Undergraduate Course: Numerical Methods and Computing 2 (CIVE08017)
Course Outline
School | School of Engineering |
College | College of Science and Engineering |
Credit level (Normal year taken) | SCQF Level 8 (Year 2 Undergraduate) |
Availability | Available to all students |
SCQF Credits | 10 |
ECTS Credits | 5 |
Summary | This course includes an introduction to the concepts of scientific computing and a series of lectures and computing lab sessions on important numerical methods often used for the solution of mathematical problems encountered in Civil Engineering. |
Course description |
Lectures: Titles & Contents
Lectures are used to present the foundations of key numerical methods and their use in solving engineering problems. Emphasis is given on the application of the numerical methods and their implementation as computer algorithms.
L1: Introduction to numerical methods and computing
Introduction to numerical methods - relevance and usefulness. Overview of the course - aims and scope. Assessment and resources information. Preliminaries - general terms and concepts (convergence/divergence, stability, errors, iteration) - and examples.
L2-4: Solution of algebraic equations: non-linear equations
Introduction to non-linear equations. Civil engineering applications; advantages and pitfalls of numerical solution techniques. Alternative strategies: Bisection, False Position, Newton-Raphson and Secant. Analyse problems using different strategies, importance of understanding the function.

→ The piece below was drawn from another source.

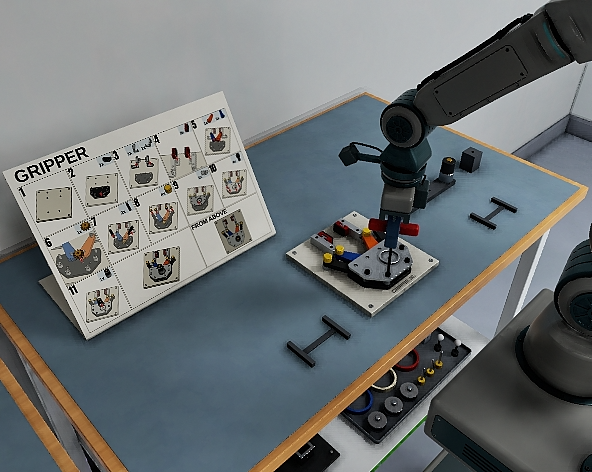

L5-7: Numerical integration:
Reasons for integration arising in civil engineering problems; nature of integration, differences between numerical and algebraic integration, format of integration schemes, notation. Trapezium, Simpson's, Simpson's 3/8 and Boole's rules. For each: use, method, validity, effort, errors, and examples. Style of Gauss rules, advantages over Newton-Cotes rules, use of one- and two-point Gauss rules. Three-point and higher rules. Use, errors, examples. Higher order rules.
L8-10: Numerical solution of ODE's
Introduction to solution of Ordinary Differential Equations, derivation and application of the Euler Method. Application of Euler, Euler-Cauchy and Runge-Kutta Methods.
L11: Revision
Applications and worked examples, to further demonstrate use of methods for solving Civil Engineering problems with guidance on checking correct implementation and common errors to avoid.

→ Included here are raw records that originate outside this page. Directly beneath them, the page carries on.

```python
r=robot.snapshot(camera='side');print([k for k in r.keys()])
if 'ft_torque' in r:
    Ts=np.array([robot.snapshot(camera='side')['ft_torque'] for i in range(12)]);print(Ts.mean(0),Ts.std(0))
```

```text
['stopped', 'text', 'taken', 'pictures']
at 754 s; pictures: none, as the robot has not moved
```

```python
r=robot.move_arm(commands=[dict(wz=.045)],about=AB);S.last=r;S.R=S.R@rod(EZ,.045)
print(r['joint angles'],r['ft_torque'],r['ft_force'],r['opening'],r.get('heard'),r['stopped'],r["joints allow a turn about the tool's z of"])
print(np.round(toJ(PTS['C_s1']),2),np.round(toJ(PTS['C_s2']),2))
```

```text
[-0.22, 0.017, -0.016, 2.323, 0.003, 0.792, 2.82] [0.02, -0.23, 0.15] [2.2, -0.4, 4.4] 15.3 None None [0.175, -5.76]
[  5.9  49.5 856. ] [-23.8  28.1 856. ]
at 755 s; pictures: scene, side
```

Lab Supported Self-Study Computing Module (weeks 2-6)
Supported by weekly computing laboratory sessions, the student is introduced, using a specially developed self-study module, to the concepts of scientific programming and the use of a computing tool appropriate for engineering computation. The self-study module consists of five main units, each that broadly cover:
1. Basic Concepts (week 2)
2. Plotting (week 3)
3. Scripts and Functions (week 4)
4. Decision Making (week 5)
5. Loops (week 6)
Each individual unit contains many exercises with example solutions and some that have step-by-step instructions presented as video screen-casts.
Computing Applications Sessions (weeks 7-11)

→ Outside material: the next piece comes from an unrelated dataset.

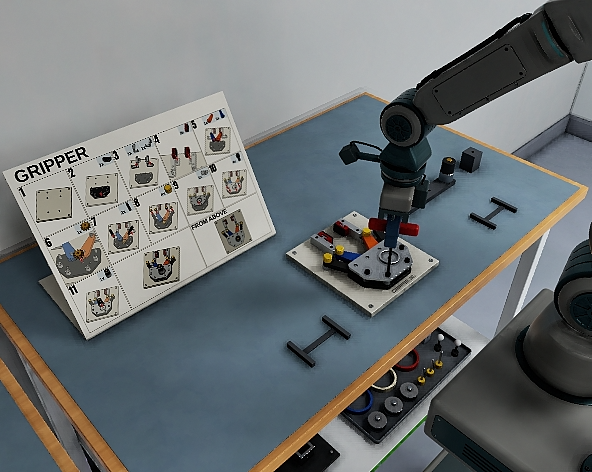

In the remaining Computing Laboratory sessions a number of exercises are undertaken. These will cover three key numerical methods and their applications as listed below. In each case some basic examples scripts may be provided but must be adapted to implement different methods.
1: Non-linear Equations (week 7)
Students are asked to develop computer programs for the solution of non-linear equations using Newton-Raphson, Bisection and False Position methods. These are then applied to the solution of various mathematical problems, with investigation of issues such as convergence and tolerances.
2. Numerical integration (week 8)
Students develop simple computer programs for the solution of Numerical integration problems, spanning rules of different order.
3: ODEs (week 9)
Students are asked to develop simple computer programs for the solution of ODE's, spanning methods of different order.
4. Labs revision (week 10)
5. Assessment ***compulsory attendance*** (week 11)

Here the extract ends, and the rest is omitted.